I bought this book in Tokyo at Kinokuniya bookstore in 1991. I had never read anything by Coover before. The first thing I noticed was that the guy could write; write as well as Beckett; that he was a follower of Beckett, actually. From the first to the last word I was awed by his command of the english sentence. I remembered Carlo Collodi's Pinocchio well, so I was also delighted by the internal jokes, by the playful, carnival-like atmosphere of the book. Masterworks like Spanking the Maid, Charlie in the House of Rue and Ghost Town have only confirmed the fact that Coover is on a different level from other american novelists. Let's face it, american fiction has plummeted from the zenith it reached in the days of Hemingway and Faulkner. Those two writers could be put side by side with Kafka and Borges as short story writers; or Joyce, Celine and Beckett as novelists. Hemingway and Faulkner even created writing styles that lesser writers copied, pasted and edited. After the war we have Nabokov, almost at the same level as the great pair; then we have Bellow, Mailer and Salinger, a little below in the pecking order; and then Roth and Barth, ditto; and later on: Pynchon, Anne Tyler, Carver, etc. An almost perfect example of the law of diminishing returns. I say almost because there are some exceptions: Flannery O'Connor and Robert Coover being two of the most notable.That much said, this is one of Coover's best books, a little childish in places, but a delight from beginning to end. And after all, Hemingway and Faulkner were only two great writers, so if we could only get someone to pair with Coover as the other towering figure in contemporary American Lit(Annie Dillard or Grace Pailey, maybe) we'll be, not even, but close enough to that peak.

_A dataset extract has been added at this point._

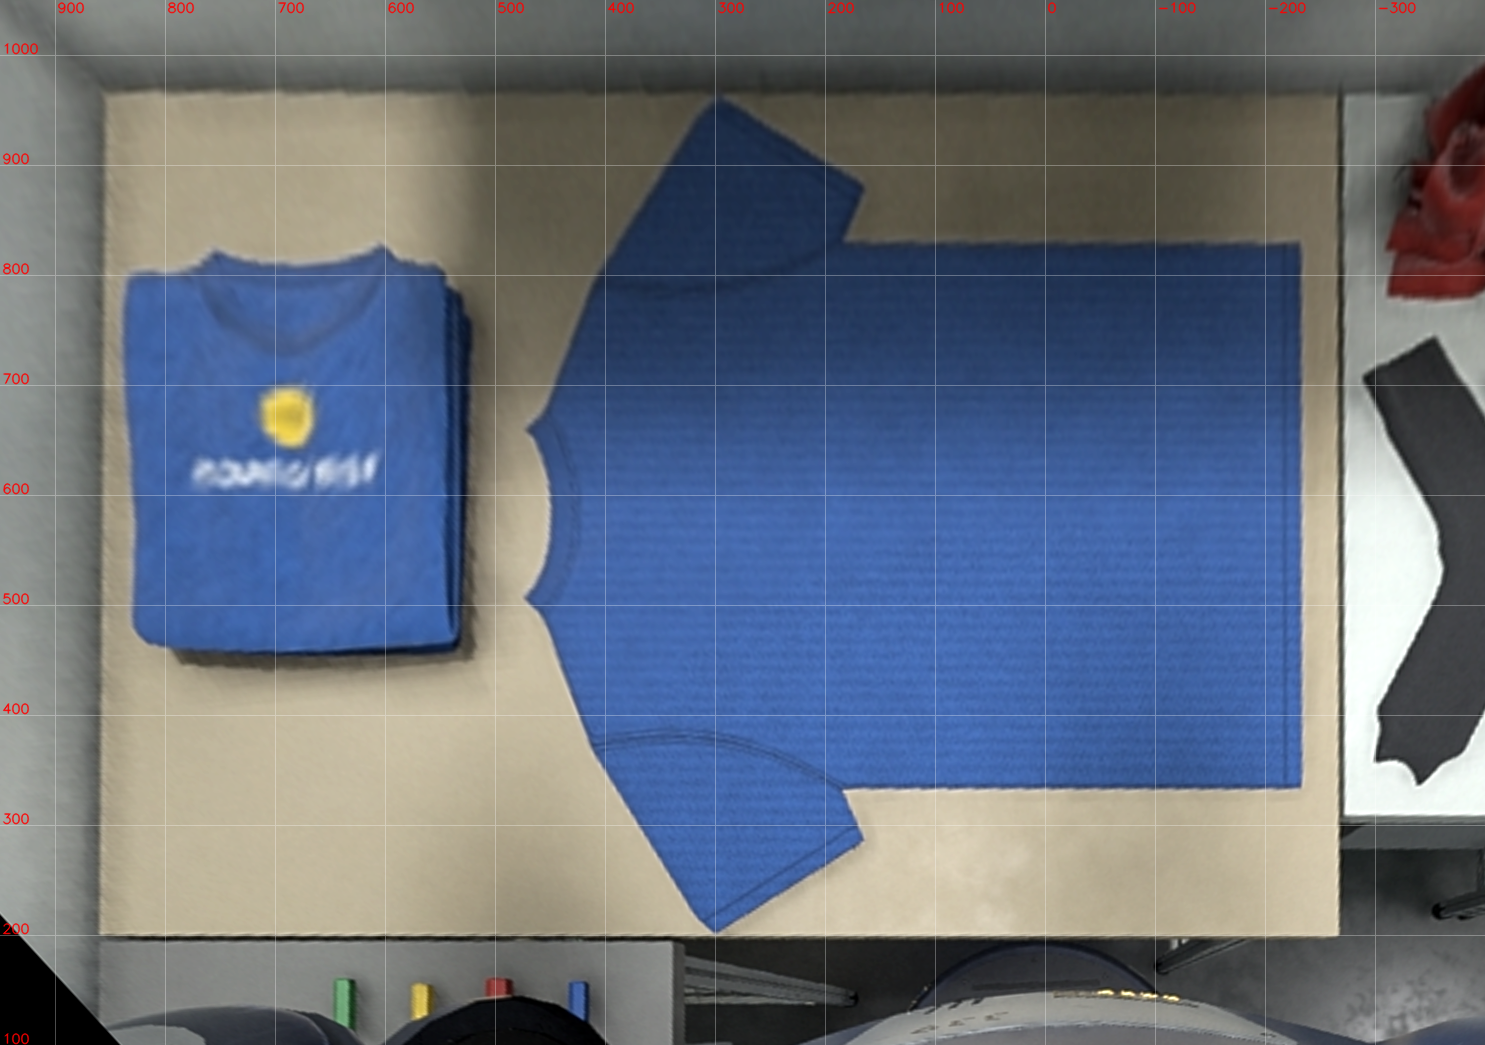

parodistic intertextuality par excellence

"Pinocchio" certainly is postmodern literature at its best. This book reverses Collodi's fairy-tale ( so don't be surprised when the puppet becomes a piece of wood again at the end of the story ), fills the blanks left open in the original tale with some hilariously funny and sometimes absurdly unreal stories, and, moreover, mixes everything with excerpts from quite a few literary classics, "Don Quixote" and "Death in Venice" among them. Big-time comedy and good entertainment guaranteed!